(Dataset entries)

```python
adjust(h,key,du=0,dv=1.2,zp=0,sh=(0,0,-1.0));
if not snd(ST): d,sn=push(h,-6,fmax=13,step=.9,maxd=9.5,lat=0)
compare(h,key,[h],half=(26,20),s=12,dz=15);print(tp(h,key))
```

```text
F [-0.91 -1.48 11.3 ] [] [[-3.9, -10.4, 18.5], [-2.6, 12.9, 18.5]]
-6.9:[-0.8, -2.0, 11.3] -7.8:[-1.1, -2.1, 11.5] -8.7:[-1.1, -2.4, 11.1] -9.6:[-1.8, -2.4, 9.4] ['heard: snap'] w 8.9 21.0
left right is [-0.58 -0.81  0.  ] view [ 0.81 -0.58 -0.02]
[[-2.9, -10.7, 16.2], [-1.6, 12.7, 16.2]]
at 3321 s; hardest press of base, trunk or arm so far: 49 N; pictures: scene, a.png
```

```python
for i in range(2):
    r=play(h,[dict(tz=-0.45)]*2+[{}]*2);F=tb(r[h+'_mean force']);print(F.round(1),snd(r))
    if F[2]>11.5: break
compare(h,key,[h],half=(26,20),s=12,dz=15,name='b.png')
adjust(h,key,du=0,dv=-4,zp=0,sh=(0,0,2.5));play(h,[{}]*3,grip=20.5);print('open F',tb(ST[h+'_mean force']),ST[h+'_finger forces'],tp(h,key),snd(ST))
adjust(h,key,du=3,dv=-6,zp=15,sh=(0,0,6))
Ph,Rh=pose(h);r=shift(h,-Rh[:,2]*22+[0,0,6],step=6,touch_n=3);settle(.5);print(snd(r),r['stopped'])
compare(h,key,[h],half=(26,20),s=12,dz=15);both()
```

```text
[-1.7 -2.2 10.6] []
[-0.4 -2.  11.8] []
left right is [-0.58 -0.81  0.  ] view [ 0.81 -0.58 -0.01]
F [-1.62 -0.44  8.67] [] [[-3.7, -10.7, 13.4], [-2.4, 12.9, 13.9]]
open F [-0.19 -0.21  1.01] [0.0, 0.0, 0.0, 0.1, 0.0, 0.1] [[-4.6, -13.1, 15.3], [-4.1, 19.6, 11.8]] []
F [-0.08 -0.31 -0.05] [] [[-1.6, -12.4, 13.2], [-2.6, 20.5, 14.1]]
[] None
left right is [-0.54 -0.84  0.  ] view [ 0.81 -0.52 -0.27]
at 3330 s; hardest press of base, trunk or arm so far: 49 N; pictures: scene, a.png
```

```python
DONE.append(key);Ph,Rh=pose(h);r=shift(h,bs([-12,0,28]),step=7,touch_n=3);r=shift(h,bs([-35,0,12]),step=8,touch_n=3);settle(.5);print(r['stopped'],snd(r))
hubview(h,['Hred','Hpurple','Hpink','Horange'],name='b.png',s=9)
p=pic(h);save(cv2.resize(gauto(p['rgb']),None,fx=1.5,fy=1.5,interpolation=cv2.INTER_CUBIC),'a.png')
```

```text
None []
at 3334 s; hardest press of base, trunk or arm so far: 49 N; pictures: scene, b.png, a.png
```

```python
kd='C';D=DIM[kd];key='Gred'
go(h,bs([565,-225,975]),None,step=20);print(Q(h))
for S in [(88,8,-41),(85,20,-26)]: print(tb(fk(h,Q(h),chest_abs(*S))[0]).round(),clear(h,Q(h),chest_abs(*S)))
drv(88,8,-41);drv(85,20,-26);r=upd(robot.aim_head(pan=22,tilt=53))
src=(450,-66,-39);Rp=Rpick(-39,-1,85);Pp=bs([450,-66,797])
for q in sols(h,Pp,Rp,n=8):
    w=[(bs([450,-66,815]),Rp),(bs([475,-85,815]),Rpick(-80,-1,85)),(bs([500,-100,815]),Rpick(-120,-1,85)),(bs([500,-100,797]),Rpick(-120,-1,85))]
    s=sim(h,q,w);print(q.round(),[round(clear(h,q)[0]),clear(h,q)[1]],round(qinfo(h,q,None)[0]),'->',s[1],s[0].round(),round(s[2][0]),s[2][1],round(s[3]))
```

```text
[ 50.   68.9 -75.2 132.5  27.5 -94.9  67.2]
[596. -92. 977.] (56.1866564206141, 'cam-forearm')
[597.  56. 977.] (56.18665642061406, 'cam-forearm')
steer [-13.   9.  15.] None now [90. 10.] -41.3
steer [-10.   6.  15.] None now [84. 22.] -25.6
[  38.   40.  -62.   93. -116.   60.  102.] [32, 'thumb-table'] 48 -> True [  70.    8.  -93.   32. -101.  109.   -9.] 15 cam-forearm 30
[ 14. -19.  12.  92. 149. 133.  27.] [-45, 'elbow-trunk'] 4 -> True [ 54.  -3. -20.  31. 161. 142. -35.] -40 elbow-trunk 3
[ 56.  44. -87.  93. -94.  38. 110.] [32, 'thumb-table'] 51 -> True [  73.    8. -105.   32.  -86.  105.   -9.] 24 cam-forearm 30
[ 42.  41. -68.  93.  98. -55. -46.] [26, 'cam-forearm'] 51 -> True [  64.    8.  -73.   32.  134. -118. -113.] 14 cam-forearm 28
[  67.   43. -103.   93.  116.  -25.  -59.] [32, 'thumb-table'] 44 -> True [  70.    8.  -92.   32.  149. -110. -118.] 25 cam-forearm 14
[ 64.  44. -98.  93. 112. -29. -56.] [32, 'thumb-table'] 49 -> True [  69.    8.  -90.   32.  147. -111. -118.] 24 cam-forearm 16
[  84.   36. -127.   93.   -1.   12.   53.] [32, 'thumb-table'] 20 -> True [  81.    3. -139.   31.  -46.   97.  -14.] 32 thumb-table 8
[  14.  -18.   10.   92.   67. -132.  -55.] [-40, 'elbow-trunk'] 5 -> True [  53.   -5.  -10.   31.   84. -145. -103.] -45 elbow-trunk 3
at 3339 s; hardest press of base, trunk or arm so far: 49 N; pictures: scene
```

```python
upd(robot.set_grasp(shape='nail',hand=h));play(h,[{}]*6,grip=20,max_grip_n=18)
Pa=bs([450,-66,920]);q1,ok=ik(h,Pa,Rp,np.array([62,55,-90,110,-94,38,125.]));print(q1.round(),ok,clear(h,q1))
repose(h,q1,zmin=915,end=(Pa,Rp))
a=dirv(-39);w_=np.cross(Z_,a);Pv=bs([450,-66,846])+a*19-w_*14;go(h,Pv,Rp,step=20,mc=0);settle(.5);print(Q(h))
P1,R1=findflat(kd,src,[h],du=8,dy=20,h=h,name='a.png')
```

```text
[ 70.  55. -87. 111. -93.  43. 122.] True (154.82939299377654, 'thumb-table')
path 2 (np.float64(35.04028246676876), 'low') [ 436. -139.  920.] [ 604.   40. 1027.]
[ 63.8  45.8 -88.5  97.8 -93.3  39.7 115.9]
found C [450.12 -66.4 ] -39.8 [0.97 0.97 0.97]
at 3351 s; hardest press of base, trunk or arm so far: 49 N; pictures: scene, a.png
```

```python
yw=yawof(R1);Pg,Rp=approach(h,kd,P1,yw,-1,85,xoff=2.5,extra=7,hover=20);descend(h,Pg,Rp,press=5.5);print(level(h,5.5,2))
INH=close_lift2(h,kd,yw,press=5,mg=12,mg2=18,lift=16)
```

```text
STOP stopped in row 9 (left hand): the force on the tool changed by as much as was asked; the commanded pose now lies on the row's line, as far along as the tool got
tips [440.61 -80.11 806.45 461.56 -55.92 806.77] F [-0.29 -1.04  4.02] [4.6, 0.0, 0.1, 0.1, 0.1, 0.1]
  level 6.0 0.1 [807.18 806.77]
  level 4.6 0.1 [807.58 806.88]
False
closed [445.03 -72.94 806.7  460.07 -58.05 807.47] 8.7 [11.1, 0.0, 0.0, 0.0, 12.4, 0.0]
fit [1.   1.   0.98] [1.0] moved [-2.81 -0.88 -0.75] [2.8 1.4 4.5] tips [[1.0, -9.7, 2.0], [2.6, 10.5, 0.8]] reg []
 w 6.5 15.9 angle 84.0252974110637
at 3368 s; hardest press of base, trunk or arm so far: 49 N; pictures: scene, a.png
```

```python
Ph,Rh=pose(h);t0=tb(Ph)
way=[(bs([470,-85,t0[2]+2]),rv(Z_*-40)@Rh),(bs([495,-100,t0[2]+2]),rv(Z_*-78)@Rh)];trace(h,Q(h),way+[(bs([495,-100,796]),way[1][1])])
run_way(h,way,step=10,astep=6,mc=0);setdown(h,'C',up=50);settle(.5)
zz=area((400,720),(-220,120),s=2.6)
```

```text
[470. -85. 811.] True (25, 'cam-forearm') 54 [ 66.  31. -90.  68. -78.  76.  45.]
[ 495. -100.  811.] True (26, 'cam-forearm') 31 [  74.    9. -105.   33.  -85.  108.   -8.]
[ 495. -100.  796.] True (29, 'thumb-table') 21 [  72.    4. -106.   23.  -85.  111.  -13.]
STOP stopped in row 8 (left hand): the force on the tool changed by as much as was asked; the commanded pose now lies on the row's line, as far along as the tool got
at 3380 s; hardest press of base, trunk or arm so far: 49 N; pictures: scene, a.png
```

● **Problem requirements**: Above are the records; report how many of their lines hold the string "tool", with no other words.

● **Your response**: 2